Holy Cross (II)

La función fue un éxito atronador

aunque tuvimos que ensayar

en el gimnasio del colegio.

No me asombra, porque nuestros padres

hermanos y abuelos son el público.

Soy objetivo si digo que el número

de la duquesa fue el último y el más aplaudido.

Era el tercer acto de una comedia

de Bernard Shaw y lo hicimos en inglés.

Como corresponde yo estaba muy nervioso

porque nunca había actuado

pero sobre todo porque después de los ensayos

mis compañeros me hicieron la vida imposible.

¡Ay princesa! fue lo menos que me dijeron.

Después entre hada y prostituta

se unieron para descargar su odio sobre mi.

En los vestuarios todos se alejaban

como si fuera un animal apestado.

Solo me tocaban con un puntero,

en realidad me clavaban el puntero allí

o me pegaban con las toallas retorcidas

y mojadas desde lejos.

Nada de eso sucedia en los ensayos

porque el padre Pat los habría fulminado

con la mirada y derribado de un puñetazo

como solía hacer con los díscolos.

Una tarde al terminar las clases

     uno me puso el pie para que

     trastablillara y me cai al piso

     como una bolsa de papas.

     Cuatro o cinco me patearon

     sin compasión hasta que gente del Colegio

     apareció y huyeron los cobardes.

Yo no los denuncié porque sería peor.

El padre abominaba de la delación

como si fuera el peor de los pecados.

Pronto entendería la razón.

Como sea que fuere, cuando salí a saludar

todas las penas se esfumaron

como por encanto.

     Tuve que hacer tres reverencias

      porque el entusiasmo no amainaba.

      Entiendo la pasión de los actores

      que tienen que hacer y decir lo mismo

      noche tras noche en el colmo de la rutina.

      Pero la audiencia de pie, los ¡bravo! ¡bravo!

      el clap clap de la multitud

      te llena el corazón

      de tal manera que sufrirían cualquier

      desamparo con tal de vibrar

      con esos ruidos bienhechores.

Salté ingrávido hacia el camarín

      levantando mi falda para no pisarla

en los escalones y caer estruendosamente.
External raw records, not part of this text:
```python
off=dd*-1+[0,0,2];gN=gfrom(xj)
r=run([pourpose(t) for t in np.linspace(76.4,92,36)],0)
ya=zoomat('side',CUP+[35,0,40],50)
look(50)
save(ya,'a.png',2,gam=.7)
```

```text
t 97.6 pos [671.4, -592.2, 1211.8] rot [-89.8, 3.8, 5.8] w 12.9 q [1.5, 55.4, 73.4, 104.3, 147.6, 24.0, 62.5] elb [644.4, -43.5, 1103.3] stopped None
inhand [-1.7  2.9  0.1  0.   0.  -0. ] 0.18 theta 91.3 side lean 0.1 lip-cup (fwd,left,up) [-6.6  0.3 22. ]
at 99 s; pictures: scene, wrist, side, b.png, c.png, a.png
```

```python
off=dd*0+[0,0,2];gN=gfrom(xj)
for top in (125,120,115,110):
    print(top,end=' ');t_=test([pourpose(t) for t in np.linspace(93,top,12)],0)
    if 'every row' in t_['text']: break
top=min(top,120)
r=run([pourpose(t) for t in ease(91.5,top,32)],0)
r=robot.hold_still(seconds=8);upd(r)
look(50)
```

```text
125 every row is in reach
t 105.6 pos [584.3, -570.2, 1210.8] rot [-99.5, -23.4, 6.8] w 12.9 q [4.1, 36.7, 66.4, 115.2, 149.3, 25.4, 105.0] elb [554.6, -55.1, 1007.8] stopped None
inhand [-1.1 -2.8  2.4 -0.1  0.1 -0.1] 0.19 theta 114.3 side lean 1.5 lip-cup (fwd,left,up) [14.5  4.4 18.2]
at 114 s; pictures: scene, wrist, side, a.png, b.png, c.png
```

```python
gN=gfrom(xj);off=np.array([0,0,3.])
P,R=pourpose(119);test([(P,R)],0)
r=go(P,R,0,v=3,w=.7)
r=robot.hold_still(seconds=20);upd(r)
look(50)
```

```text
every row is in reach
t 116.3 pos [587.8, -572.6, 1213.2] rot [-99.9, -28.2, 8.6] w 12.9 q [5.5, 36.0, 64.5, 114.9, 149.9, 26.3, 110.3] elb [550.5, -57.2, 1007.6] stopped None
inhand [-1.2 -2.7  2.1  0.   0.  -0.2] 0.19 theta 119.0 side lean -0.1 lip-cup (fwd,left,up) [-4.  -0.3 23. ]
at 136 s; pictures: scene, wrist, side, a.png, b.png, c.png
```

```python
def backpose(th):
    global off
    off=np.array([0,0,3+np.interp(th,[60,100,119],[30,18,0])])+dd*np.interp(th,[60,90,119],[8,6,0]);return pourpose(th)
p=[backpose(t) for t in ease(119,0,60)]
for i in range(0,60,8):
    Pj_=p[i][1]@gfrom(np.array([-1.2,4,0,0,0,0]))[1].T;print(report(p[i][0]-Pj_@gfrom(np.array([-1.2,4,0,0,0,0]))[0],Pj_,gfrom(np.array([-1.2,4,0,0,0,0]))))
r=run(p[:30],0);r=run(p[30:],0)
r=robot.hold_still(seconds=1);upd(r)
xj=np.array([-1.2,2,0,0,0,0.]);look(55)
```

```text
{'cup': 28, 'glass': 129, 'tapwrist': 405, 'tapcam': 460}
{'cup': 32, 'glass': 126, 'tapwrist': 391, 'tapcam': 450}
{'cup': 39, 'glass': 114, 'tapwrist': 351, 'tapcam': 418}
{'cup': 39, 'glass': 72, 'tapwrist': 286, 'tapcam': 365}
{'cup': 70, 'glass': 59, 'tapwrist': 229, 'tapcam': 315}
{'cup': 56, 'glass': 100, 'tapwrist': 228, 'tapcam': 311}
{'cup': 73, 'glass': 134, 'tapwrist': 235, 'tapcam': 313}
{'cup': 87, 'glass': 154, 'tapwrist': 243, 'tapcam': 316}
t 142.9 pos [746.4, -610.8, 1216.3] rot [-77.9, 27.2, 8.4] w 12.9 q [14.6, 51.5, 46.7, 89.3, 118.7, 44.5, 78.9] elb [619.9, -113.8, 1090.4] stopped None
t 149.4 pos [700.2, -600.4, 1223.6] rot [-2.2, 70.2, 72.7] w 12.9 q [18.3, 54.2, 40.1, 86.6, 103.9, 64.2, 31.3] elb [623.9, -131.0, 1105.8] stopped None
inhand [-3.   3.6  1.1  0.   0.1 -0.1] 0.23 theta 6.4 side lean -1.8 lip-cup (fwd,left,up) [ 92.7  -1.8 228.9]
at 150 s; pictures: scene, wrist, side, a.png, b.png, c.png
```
El padre mandó que estuviera solo en el tocador

para que mis estúpidos compañeros

no me atormentaran.

Me senté frente al espejo ovalado

enmarcado por lamparitas

como muestran en las películas

y con un cisne (sí, se llama cisne)

y una crema blanca

empecé a sacarme el maquillaje.

El padre entró sin avisar

y se sentó a mi lado

mirando de perfil en el espejo

como me desmaquillaba.

Cuando llegué a los labios

hizo un gesto para que me detuviera.

Quedate así y sacate la bombacha.

Quedé paralizado por el miedo.

Había oído rumores

sobre lo que hacía el padre

con sus preferidos

pero nunca imaginé

que yo integraba ese seleccionado

de chicos bellísimos, musculosos

y excelentes deportistas.

No uso bombacha, le dije.

Estaba iracundo, congestionado:

sacate lo que sea que uses.

Estoy con medias nada más

y me eché hacia atrás,

levanté la pollera

para bajar las medias de seda

prestadas por mi hermana.

Pero el padre alterado metió sus manos

en las enaguas y me sacó primero

la media derecha y luego la izquierda,

Por lo común serio y compuesto,

Pat estaba fuera de si.

Jadeaba como un puerco.

Se desabotonó la sotana

para extraer un pene

con la forma de un lápiz

y se lo frotó con ambas palmas

como si fuera un hombre primitivo

haciendo fuego

hasta acabar encima de las medias.

Luego me apretó el cogote

con su manaza

y su azul mirada de hielo,

si hablás sabés lo que te pasa, ¿no?